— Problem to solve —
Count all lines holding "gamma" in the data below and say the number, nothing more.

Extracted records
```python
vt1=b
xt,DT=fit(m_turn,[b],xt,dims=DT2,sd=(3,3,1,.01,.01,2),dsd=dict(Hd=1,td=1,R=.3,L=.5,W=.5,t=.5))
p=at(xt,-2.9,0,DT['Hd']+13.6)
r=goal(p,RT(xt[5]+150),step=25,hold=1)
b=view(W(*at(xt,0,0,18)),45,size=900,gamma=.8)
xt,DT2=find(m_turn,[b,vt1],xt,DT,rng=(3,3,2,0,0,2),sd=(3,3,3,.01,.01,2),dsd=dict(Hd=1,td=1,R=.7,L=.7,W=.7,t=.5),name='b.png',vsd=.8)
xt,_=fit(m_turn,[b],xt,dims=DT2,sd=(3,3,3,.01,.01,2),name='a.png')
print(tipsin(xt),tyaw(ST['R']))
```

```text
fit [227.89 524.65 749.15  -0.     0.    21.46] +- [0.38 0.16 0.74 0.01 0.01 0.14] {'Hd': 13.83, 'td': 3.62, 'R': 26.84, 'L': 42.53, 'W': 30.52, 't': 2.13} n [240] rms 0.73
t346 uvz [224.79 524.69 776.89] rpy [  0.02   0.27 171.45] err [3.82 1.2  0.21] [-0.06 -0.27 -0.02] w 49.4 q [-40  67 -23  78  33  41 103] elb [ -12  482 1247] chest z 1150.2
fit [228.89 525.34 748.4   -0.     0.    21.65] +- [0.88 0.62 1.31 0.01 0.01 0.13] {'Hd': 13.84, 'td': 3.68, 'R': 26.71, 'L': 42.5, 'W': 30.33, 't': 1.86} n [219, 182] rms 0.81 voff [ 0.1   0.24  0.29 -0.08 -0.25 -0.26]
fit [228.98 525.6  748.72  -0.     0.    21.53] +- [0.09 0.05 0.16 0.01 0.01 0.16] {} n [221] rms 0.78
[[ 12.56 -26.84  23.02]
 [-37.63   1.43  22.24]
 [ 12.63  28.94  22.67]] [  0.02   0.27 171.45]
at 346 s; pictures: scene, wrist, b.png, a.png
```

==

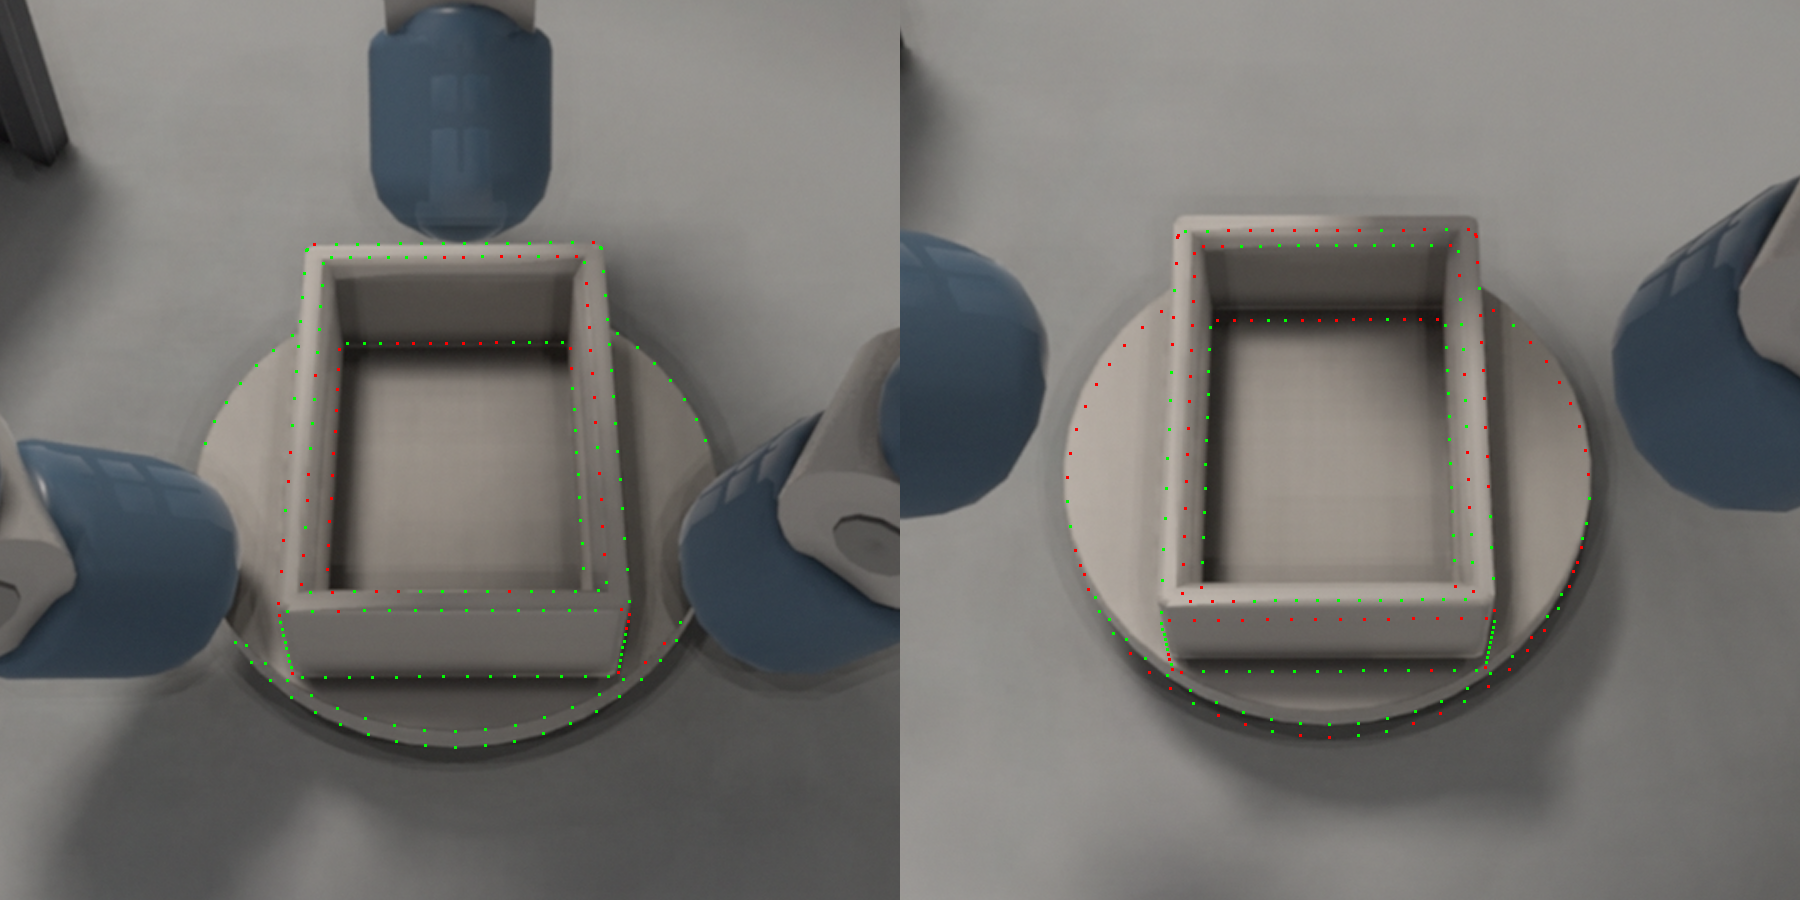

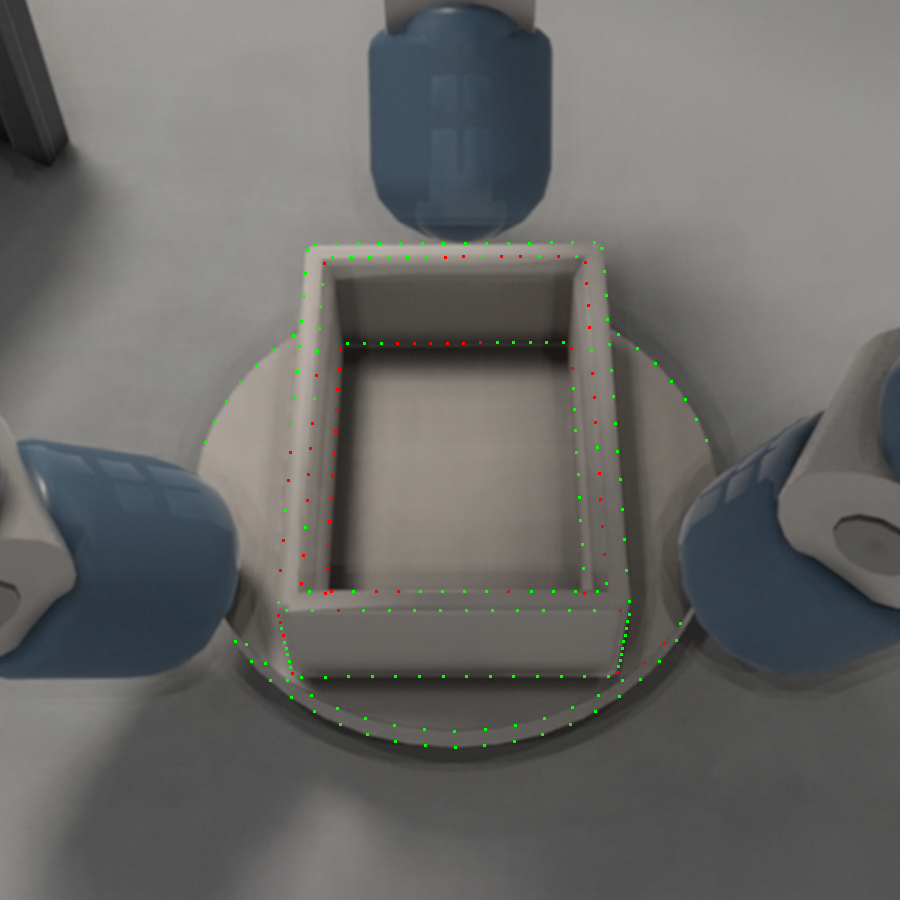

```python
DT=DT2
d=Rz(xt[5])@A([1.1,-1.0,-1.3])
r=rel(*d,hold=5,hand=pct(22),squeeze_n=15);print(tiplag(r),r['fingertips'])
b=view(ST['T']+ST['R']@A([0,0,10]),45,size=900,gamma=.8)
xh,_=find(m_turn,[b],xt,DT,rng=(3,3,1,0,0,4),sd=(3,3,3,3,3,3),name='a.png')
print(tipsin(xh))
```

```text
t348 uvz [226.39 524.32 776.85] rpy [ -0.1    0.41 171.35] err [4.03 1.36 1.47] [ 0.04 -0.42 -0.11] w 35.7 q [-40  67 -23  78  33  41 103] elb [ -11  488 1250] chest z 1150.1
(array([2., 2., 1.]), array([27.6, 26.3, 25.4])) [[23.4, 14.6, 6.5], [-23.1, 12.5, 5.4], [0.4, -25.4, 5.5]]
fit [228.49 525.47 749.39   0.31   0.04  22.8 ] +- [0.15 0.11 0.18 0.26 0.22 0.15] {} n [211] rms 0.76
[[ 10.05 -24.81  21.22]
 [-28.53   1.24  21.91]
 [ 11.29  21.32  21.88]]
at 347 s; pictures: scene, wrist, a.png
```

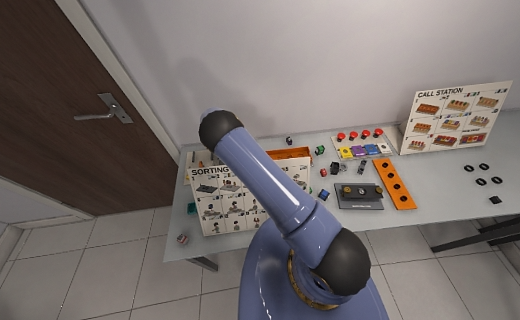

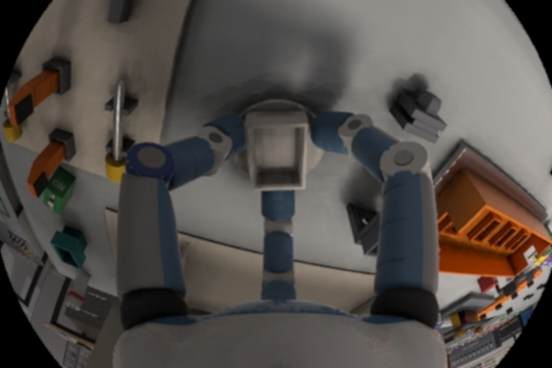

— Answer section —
2